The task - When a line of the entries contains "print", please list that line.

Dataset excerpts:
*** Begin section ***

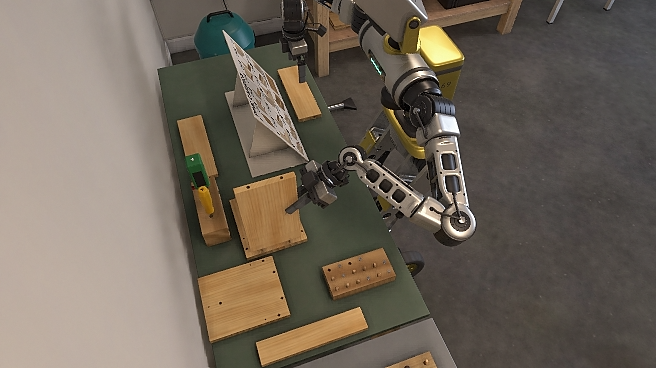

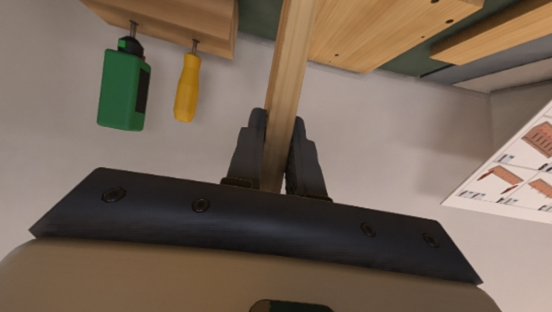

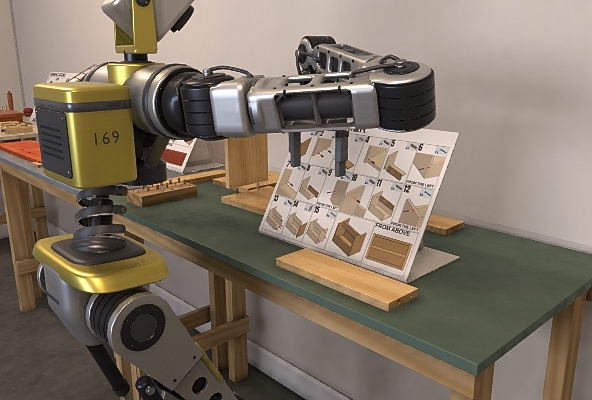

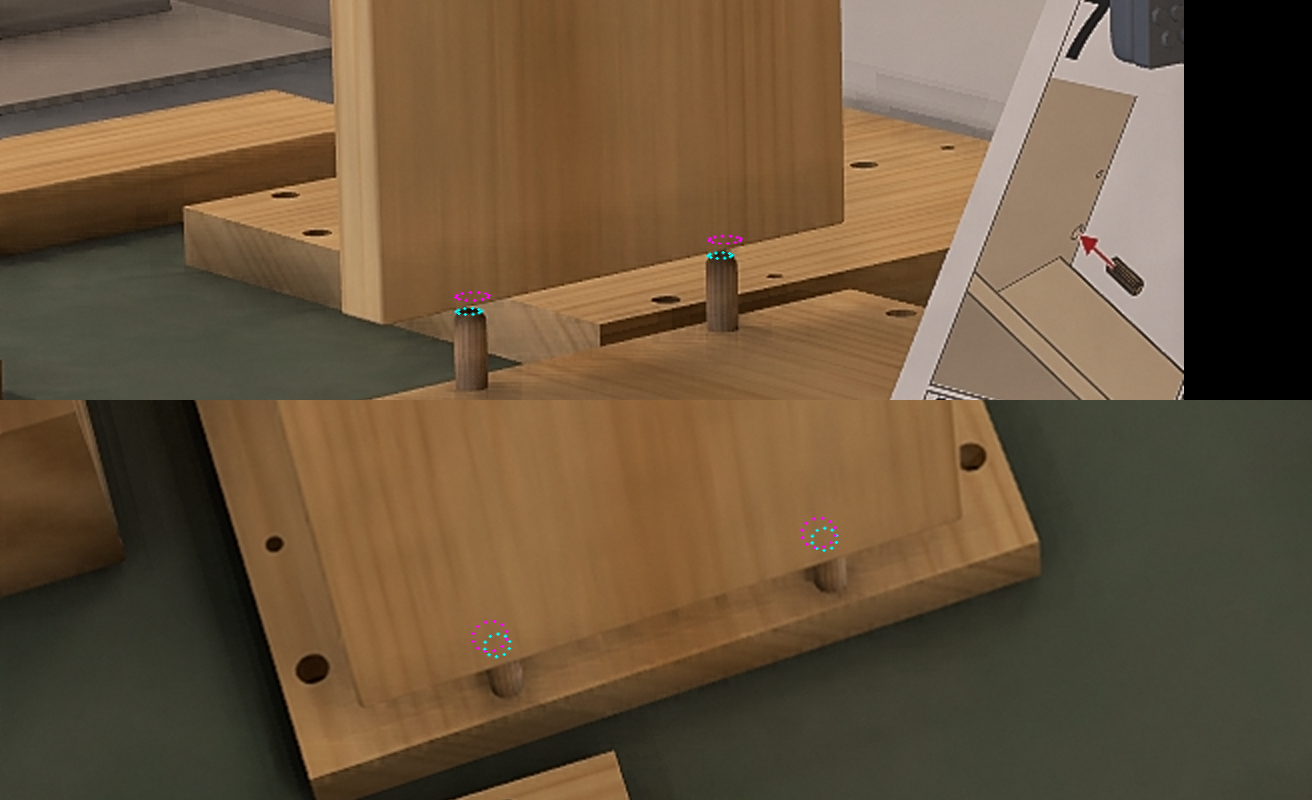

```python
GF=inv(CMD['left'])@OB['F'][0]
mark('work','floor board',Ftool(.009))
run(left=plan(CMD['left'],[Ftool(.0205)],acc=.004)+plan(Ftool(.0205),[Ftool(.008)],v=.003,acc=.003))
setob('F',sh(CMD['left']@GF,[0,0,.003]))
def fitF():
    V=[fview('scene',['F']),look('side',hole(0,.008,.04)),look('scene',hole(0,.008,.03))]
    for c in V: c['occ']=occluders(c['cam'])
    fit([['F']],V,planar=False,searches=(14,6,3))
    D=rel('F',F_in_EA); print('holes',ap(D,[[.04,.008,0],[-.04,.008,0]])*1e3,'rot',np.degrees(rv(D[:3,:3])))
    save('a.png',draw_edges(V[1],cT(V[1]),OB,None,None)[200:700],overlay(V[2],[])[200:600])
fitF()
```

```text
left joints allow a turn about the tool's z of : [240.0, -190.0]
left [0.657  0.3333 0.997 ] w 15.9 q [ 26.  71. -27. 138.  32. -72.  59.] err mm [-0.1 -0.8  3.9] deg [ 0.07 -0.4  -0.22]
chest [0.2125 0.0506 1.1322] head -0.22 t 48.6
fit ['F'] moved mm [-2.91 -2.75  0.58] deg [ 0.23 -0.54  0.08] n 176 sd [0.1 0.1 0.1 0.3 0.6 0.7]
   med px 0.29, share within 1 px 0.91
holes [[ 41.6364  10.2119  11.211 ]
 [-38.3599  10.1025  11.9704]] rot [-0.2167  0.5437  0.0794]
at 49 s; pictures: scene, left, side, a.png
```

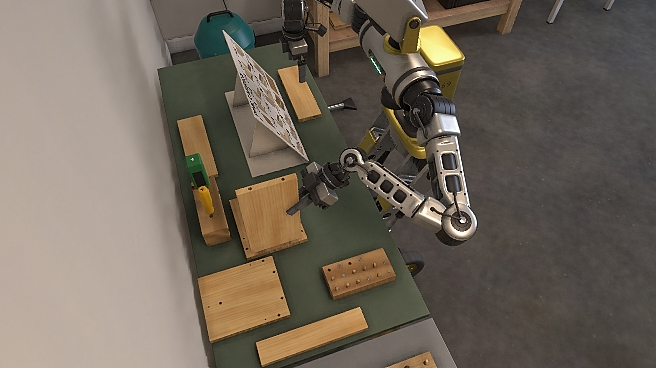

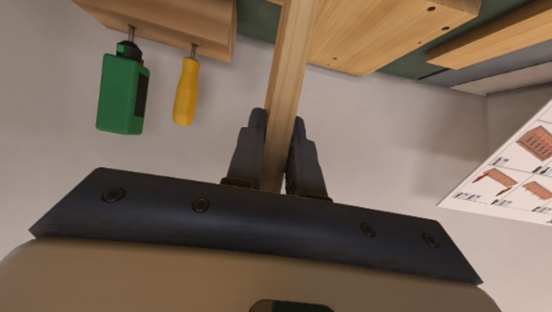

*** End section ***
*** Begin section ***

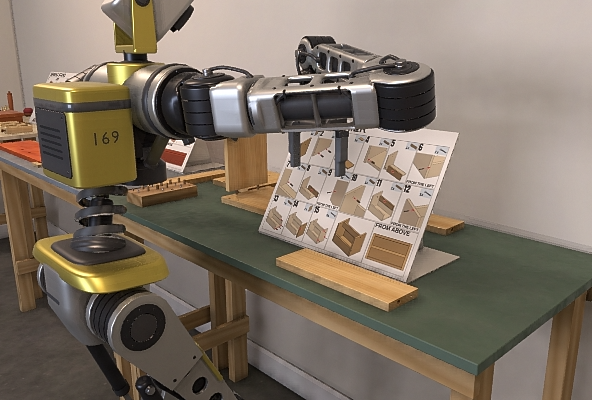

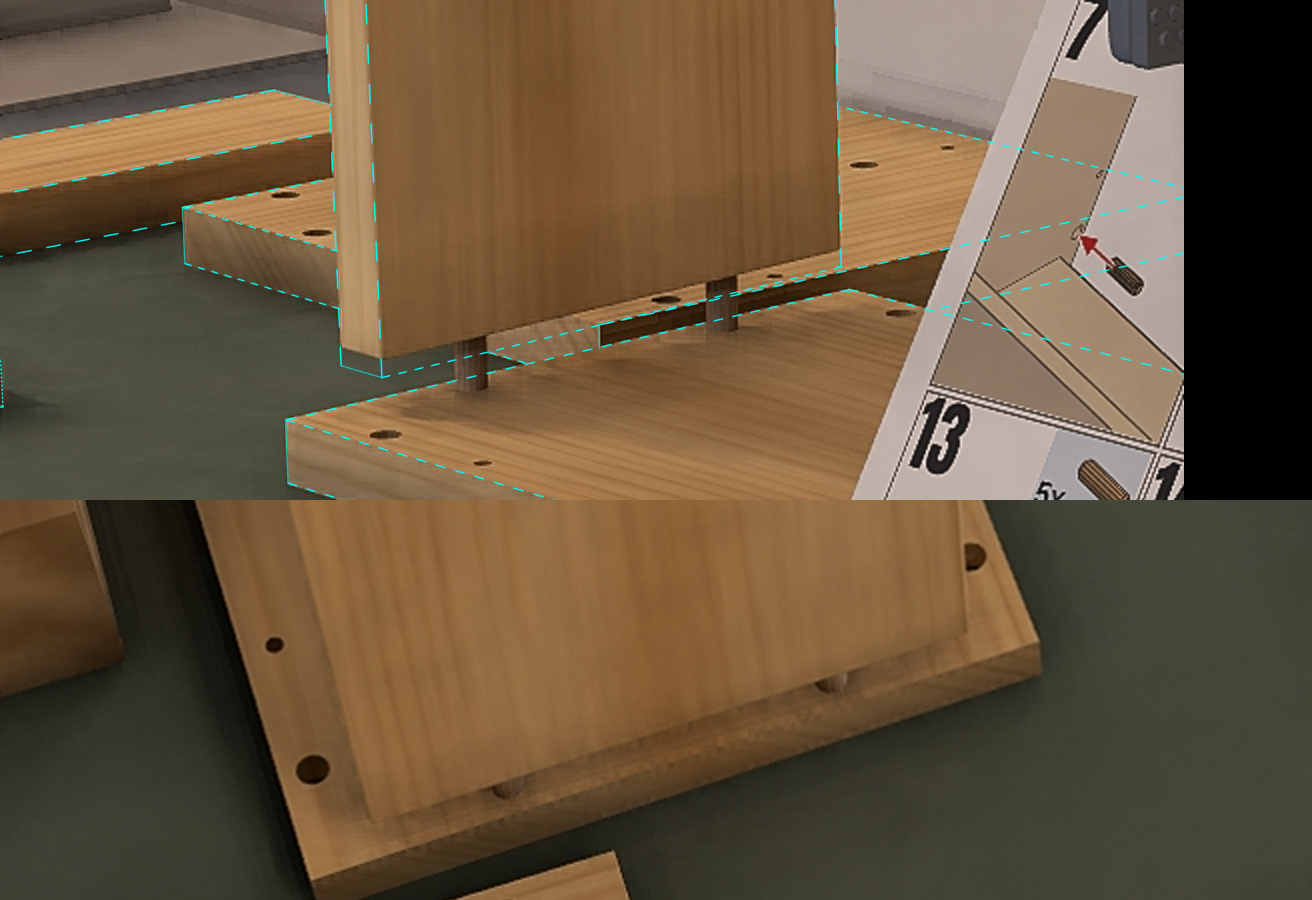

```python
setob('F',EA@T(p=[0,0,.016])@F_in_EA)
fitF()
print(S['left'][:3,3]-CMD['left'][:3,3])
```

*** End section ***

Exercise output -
    D=rel('F',F_in_EA); print('holes',ap(D,[[.04,.008,0],[-.04,.008,0]])*1e3,'rot',np.degrees(rv(D[:3,:3])))
print(S['left'][:3,3]-CMD['left'][:3,3])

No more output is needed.